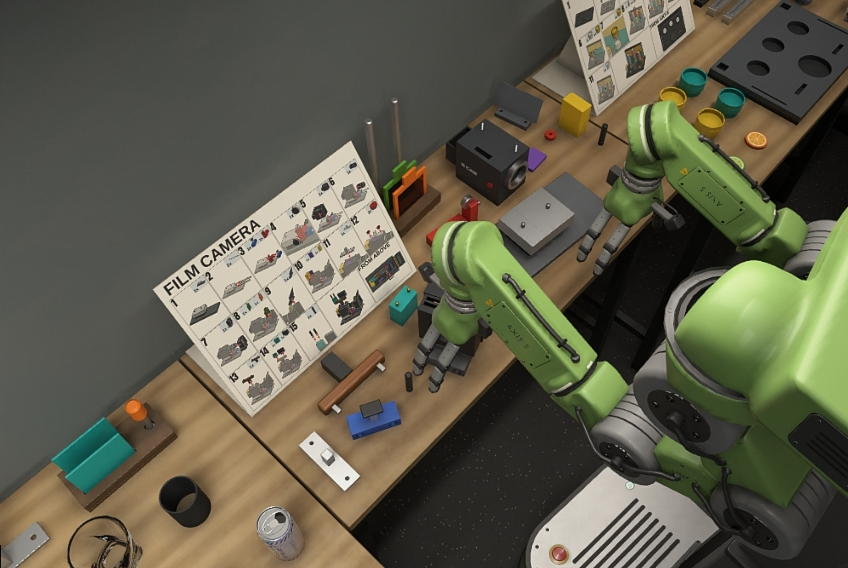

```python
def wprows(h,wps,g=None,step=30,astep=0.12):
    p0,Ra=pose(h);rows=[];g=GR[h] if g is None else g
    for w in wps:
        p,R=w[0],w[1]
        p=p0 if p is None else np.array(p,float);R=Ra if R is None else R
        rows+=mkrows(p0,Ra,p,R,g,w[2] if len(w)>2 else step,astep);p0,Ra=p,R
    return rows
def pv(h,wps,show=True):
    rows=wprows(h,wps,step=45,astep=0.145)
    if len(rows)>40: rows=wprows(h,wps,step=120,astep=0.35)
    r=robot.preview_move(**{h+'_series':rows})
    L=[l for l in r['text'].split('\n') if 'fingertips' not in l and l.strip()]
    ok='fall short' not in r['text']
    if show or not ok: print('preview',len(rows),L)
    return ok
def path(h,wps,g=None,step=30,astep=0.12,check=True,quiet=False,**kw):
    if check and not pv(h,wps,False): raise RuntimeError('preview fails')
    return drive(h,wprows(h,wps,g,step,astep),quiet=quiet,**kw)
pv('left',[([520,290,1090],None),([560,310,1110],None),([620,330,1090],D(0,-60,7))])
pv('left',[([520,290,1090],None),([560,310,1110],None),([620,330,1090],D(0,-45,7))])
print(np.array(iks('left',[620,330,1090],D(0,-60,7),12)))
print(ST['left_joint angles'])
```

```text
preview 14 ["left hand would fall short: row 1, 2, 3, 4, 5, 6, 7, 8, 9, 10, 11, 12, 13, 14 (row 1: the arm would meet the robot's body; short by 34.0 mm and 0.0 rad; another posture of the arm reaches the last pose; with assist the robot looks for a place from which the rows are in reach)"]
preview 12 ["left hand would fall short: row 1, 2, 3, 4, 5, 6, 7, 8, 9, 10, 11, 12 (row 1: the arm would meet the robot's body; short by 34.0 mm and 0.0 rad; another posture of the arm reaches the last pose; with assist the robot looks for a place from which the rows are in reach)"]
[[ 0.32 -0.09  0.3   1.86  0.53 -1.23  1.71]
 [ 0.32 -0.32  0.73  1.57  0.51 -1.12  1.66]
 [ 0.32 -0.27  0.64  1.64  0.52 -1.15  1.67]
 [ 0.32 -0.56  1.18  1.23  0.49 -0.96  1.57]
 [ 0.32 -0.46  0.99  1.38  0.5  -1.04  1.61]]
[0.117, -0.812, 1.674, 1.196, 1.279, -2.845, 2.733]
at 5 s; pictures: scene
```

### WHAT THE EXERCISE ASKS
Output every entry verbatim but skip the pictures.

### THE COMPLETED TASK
```python
def wprows(h,wps,g=None,step=30,astep=0.12):
    p0,Ra=pose(h);rows=[];g=GR[h] if g is None else g
    for w in wps:
        p,R=w[0],w[1]
        p=p0 if p is None else np.array(p,float);R=Ra if R is None else R
        rows+=mkrows(p0,Ra,p,R,g,w[2] if len(w)>2 else step,astep);p0,Ra=p,R
    return rows
def pv(h,wps,show=True):
    rows=wprows(h,wps,step=45,astep=0.145)
    if len(rows)>40: rows=wprows(h,wps,step=120,astep=0.35)
    r=robot.preview_move(**{h+'_series':rows})
    L=[l for l in r['text'].split('\n') if 'fingertips' not in l and l.strip()]
    ok='fall short' not in r['text']
    if show or not ok: print('preview',len(rows),L)
    return ok
def path(h,wps,g=None,step=30,astep=0.12,check=True,quiet=False,**kw):
    if check and not pv(h,wps,False): raise RuntimeError('preview fails')
    return drive(h,wprows(h,wps,g,step,astep),quiet=quiet,**kw)
pv('left',[([520,290,1090],None),([560,310,1110],None),([620,330,1090],D(0,-60,7))])
pv('left',[([520,290,1090],None),([560,310,1110],None),([620,330,1090],D(0,-45,7))])
print(np.array(iks('left',[620,330,1090],D(0,-60,7),12)))
print(ST['left_joint angles'])
```

```text
preview 14 ["left hand would fall short: row 1, 2, 3, 4, 5, 6, 7, 8, 9, 10, 11, 12, 13, 14 (row 1: the arm would meet the robot's body; short by 34.0 mm and 0.0 rad; another posture of the arm reaches the last pose; with assist the robot looks for a place from which the rows are in reach)"]
preview 12 ["left hand would fall short: row 1, 2, 3, 4, 5, 6, 7, 8, 9, 10, 11, 12 (row 1: the arm would meet the robot's body; short by 34.0 mm and 0.0 rad; another posture of the arm reaches the last pose; with assist the robot looks for a place from which the rows are in reach)"]
[[ 0.32 -0.09  0.3   1.86  0.53 -1.23  1.71]
 [ 0.32 -0.32  0.73  1.57  0.51 -1.12  1.66]
 [ 0.32 -0.27  0.64  1.64  0.52 -1.15  1.67]
 [ 0.32 -0.56  1.18  1.23  0.49 -0.96  1.57]
 [ 0.32 -0.46  0.99  1.38  0.5  -1.04  1.61]]
[0.117, -0.812, 1.674, 1.196, 1.279, -2.845, 2.733]
at 5 s; pictures: scene
```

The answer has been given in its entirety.